- Born: María Paz Battaner Arias 19 March 1938 (age 88) Salamanca, Spain

Seat s of the Real Academia Española
- Incumbent
- Assumed office 29 January 2017
- Preceded by: José Luis Pinillos Díaz

= Paz Battaner =

Spanish philologist and lexicographer

María Paz Battaner Arias (Salamanca, 19 March 1938) is a Spanish philologist and lexicographer. Since 29 January 2017 member of Spanish Royal Academy. She was elected on December 3, 2015, to fill the chair s, vacant since the death in 2013 of José Luis Pinillos Díaz. She has directed and published several dictionaries and carried out numerous works on the didactics of the language. Her main lines of research are lexicology and lexicography, 19th century political language, specialised language and the didactics of the Spanish language.

== Biography ==
He graduated in Romance Philology at Salamanca University (1960). At that time, they taught at this university Alonso Zamora Vicente, Fernando Lázaro Carreter and Antonio Tovar, especially with the couple formed by the former and María Josefa Canellada. She was an assistant professor at that University (1960-1962) and between 1962 and 1963 Assistant of Spanish Language at the Bordeaux Academy; from 1963 to 1980 she taught at secondary schools in Vitoria, Murcia and Hospitalet de Llobregat. He earned his doctorate in 1973 with the thesis Vocabulario político y social en España, 1869-1873, directed by Eugenio de Bustos, printed five years later (1977). She then worked from 1980 to 1993 as a full professor at Universidad de Barcelona.

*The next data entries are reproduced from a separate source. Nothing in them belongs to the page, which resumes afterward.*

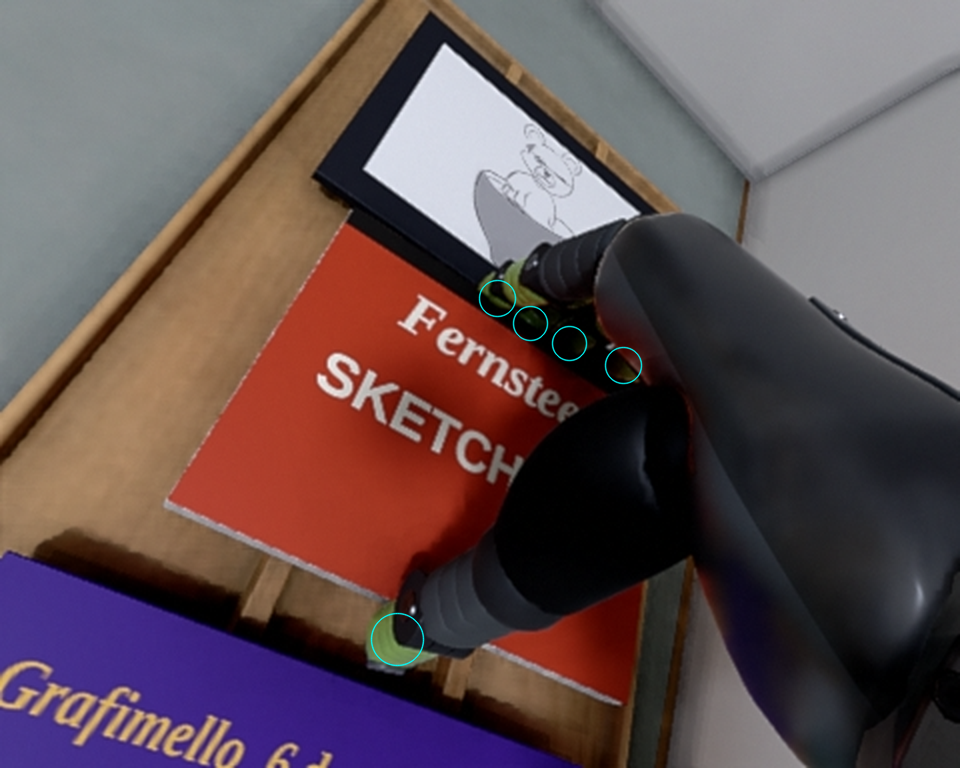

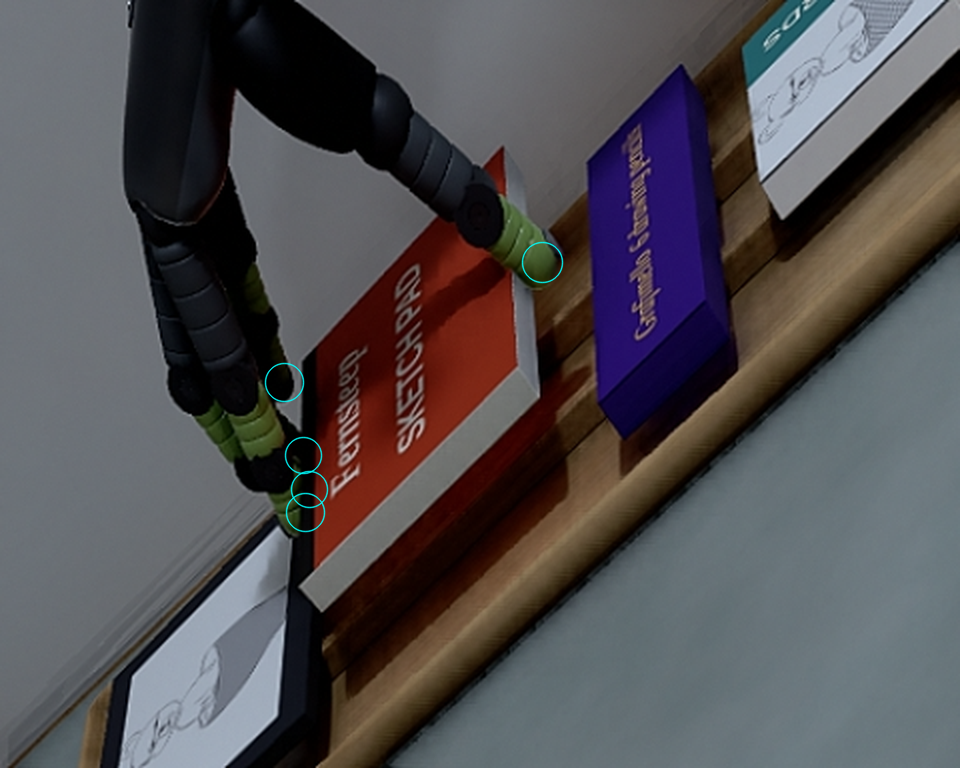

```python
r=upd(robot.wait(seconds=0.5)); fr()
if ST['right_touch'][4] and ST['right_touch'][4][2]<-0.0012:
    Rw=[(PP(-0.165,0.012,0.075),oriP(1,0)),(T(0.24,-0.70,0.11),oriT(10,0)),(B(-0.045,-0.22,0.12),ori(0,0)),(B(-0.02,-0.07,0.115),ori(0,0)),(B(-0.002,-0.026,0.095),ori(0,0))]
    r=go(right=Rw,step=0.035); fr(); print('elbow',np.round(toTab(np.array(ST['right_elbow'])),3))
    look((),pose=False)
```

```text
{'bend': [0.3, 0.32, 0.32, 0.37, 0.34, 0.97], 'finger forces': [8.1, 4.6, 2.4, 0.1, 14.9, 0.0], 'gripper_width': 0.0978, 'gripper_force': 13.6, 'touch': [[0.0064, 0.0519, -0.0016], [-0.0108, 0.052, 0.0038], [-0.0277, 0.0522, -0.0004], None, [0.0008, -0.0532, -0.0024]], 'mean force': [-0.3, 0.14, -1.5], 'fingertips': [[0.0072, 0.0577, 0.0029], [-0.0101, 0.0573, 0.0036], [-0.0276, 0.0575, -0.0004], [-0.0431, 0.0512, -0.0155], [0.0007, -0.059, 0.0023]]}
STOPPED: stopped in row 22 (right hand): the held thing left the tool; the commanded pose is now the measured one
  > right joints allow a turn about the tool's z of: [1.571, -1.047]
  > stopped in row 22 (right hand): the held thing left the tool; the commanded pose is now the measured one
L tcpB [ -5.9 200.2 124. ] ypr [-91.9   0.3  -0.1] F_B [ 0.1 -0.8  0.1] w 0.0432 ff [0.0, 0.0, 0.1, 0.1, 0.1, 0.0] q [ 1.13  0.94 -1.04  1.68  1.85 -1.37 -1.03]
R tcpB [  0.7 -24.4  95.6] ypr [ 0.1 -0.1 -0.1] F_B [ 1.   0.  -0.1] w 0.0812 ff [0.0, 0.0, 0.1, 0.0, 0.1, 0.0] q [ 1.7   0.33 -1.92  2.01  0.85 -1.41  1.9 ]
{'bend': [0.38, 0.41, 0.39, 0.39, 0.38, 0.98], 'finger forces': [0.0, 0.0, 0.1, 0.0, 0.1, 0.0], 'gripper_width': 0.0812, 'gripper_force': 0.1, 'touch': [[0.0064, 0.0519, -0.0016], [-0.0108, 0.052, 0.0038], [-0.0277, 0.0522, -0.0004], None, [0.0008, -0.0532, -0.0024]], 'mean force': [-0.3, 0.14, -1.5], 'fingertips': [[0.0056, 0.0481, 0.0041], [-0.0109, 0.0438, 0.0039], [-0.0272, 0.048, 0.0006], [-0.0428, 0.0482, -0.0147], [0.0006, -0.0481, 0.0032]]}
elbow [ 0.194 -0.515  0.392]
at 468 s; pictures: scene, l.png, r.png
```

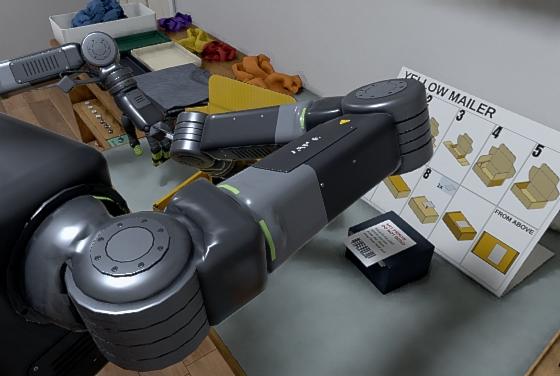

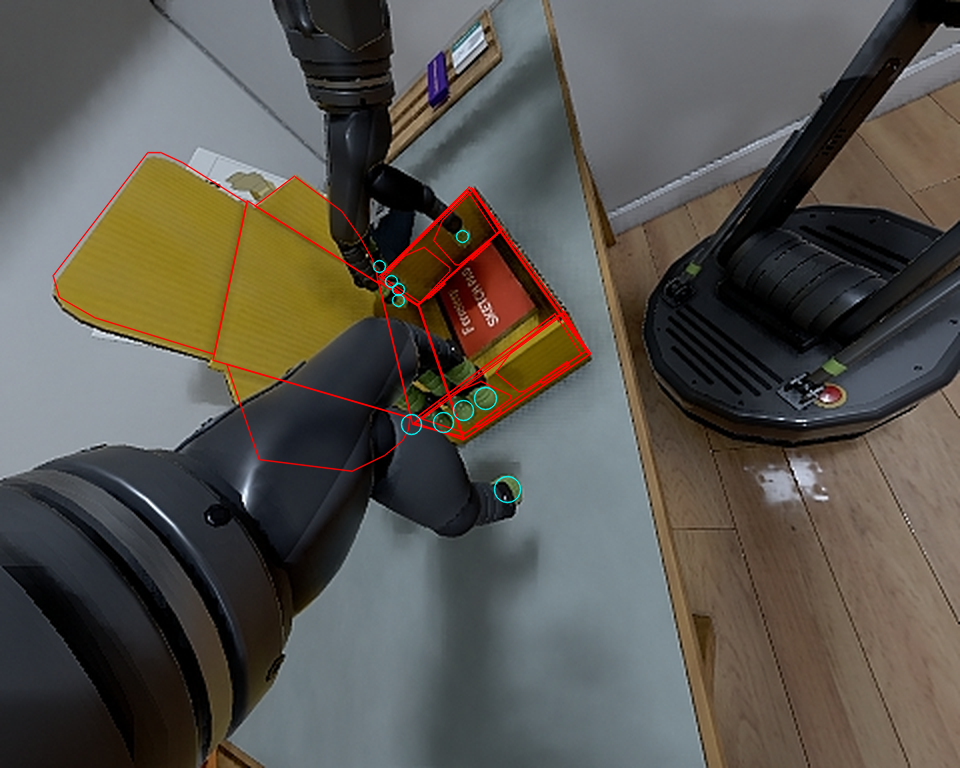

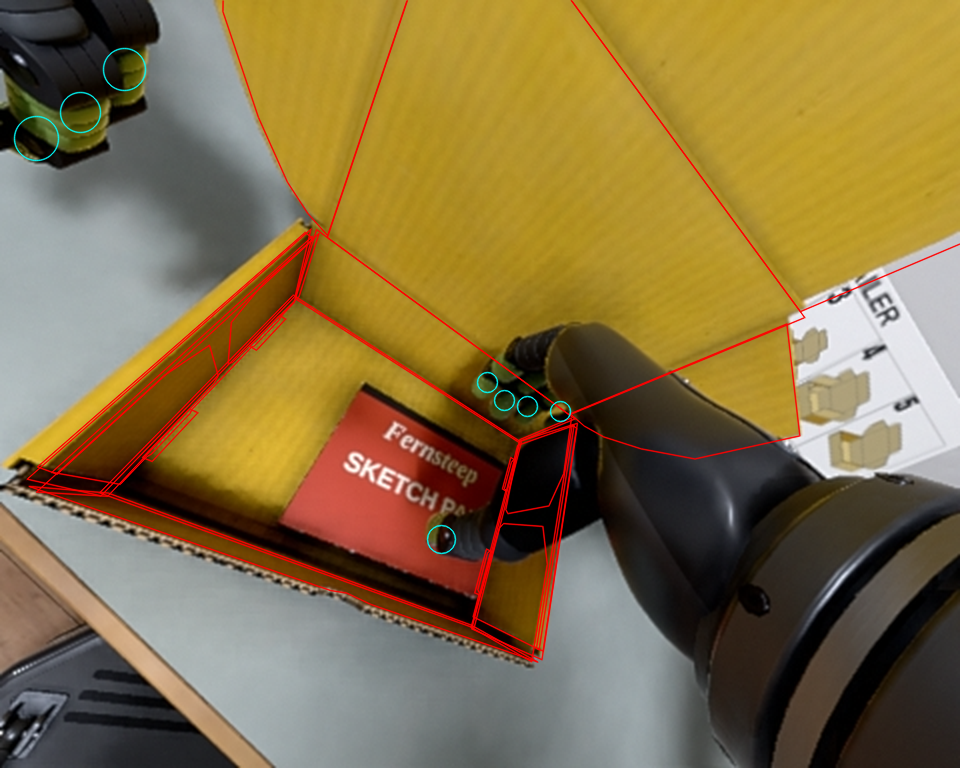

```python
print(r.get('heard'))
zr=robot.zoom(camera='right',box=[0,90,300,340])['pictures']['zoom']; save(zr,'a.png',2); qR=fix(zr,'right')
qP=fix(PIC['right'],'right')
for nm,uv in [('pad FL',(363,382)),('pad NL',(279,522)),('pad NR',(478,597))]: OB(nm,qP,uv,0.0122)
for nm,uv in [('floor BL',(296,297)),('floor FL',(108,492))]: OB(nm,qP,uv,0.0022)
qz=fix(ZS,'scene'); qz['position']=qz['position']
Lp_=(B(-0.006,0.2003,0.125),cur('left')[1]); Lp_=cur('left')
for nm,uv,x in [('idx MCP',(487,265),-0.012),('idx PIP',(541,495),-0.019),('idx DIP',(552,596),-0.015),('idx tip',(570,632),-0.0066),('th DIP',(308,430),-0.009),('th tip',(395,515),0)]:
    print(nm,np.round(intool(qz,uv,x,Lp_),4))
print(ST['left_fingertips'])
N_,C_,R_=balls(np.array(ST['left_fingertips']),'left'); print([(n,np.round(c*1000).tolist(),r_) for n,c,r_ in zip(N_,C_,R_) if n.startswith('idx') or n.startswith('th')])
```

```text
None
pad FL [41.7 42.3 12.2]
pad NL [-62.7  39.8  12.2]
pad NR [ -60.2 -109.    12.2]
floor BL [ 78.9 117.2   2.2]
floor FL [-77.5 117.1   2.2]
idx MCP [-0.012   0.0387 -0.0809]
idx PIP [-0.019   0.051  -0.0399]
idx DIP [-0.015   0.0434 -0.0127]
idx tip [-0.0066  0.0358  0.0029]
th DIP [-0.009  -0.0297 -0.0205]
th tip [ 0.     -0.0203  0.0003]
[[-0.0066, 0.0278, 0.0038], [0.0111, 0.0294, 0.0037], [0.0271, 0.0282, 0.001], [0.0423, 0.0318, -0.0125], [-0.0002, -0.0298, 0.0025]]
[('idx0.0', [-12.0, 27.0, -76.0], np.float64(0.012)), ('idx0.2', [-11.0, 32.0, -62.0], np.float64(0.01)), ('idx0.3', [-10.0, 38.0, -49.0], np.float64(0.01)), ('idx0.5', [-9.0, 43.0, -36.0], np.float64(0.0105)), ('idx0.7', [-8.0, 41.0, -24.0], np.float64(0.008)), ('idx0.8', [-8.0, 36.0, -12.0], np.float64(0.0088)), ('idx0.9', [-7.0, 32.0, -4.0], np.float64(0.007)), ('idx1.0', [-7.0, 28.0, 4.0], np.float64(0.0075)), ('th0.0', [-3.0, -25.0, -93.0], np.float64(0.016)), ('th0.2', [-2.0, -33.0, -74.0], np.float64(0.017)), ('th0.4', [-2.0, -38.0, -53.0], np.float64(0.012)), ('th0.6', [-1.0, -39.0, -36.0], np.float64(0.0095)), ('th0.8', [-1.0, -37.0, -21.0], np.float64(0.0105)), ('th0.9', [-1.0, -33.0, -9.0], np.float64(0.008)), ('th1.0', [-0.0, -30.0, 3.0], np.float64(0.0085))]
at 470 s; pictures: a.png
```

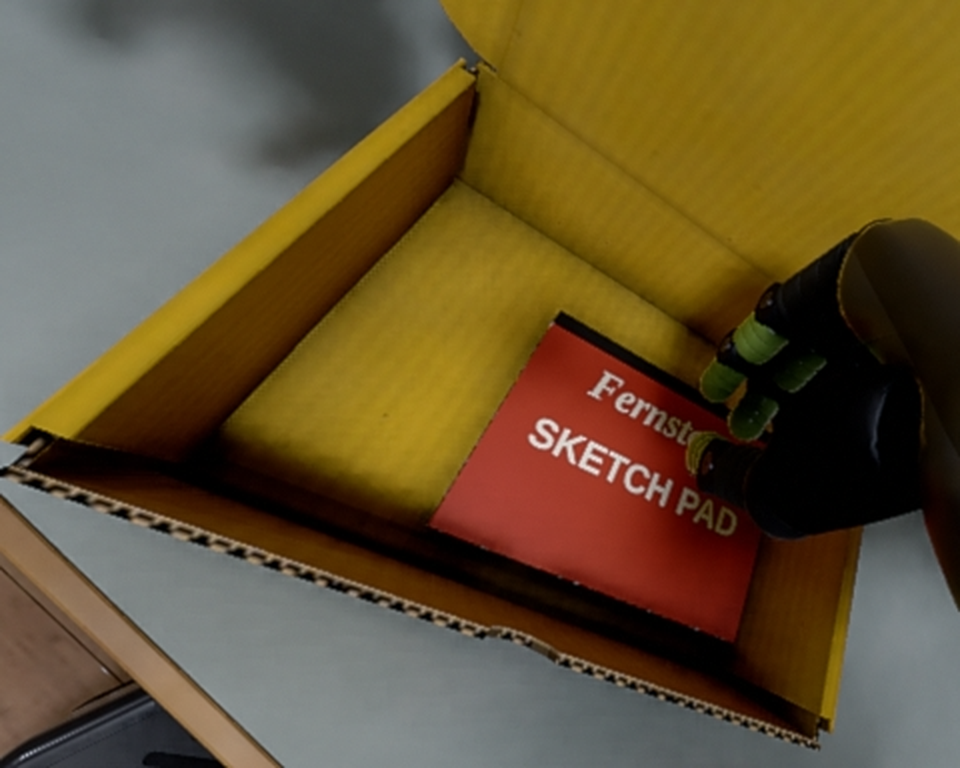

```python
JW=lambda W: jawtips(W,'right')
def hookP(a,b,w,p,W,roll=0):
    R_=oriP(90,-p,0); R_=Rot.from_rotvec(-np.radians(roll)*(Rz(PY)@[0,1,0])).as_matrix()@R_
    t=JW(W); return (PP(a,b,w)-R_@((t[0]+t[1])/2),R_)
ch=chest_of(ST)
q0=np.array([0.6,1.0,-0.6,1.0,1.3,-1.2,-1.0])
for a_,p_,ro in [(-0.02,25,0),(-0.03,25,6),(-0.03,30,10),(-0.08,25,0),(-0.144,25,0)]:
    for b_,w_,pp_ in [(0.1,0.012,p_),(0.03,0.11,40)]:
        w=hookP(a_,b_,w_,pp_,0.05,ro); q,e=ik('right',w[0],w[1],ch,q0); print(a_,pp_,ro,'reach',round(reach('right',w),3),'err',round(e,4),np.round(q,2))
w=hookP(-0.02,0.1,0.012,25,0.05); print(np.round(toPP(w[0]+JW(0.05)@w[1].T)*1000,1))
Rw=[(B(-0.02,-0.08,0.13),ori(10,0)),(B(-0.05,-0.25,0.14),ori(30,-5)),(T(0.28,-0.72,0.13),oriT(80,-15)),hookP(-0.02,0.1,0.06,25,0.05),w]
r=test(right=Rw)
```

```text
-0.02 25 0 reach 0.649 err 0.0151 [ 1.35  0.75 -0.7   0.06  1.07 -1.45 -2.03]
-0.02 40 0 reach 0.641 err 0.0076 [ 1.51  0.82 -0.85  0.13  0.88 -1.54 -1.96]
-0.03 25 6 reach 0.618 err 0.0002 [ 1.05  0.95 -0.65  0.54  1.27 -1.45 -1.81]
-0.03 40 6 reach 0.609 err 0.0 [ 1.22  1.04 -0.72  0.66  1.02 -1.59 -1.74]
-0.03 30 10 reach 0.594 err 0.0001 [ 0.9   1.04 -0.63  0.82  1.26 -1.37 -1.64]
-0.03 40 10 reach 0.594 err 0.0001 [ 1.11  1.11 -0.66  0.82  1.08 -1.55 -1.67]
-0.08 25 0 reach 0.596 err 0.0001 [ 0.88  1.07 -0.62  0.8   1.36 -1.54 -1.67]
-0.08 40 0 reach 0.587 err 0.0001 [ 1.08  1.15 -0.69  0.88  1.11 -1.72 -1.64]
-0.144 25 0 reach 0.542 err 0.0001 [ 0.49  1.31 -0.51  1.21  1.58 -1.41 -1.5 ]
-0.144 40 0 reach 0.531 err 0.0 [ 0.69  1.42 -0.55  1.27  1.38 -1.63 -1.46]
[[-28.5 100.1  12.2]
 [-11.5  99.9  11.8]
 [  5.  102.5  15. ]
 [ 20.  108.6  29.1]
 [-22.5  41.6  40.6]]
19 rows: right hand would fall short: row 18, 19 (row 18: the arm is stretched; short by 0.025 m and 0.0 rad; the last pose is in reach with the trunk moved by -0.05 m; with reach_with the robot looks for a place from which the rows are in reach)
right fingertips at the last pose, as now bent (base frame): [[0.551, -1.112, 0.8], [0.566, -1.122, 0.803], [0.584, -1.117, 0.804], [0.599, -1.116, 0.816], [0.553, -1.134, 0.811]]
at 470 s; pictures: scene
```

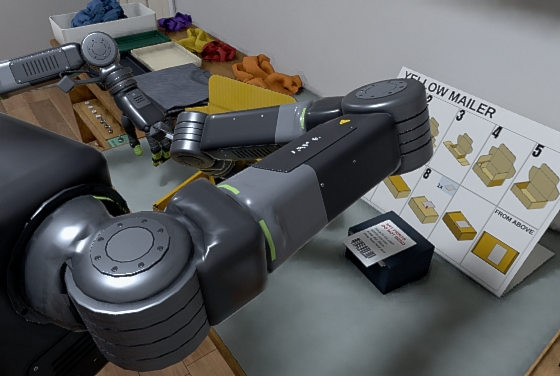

From 1993 to the present, she is Professor of Spanish Philology at Universidad Pompeu Fabra and coordinated the research group Infolex of its Instituto Universitario de Lingüística Aplicada (University Institute of Applied Linguistics). He is a member of Euralex, DSNA and AELEX and is part of the steering committee of the Revista de Lexicografía. She directed thirteen doctoral theses and advised Televisión Española on the show Hablando claro (1988-1992). She was Dean of the Faculty of Translation and Interpretation at Pompeu Fabra University (1993-1999). From May 2008 until March 2015 she was Síndic de Greuges of Pompeu Fabra University.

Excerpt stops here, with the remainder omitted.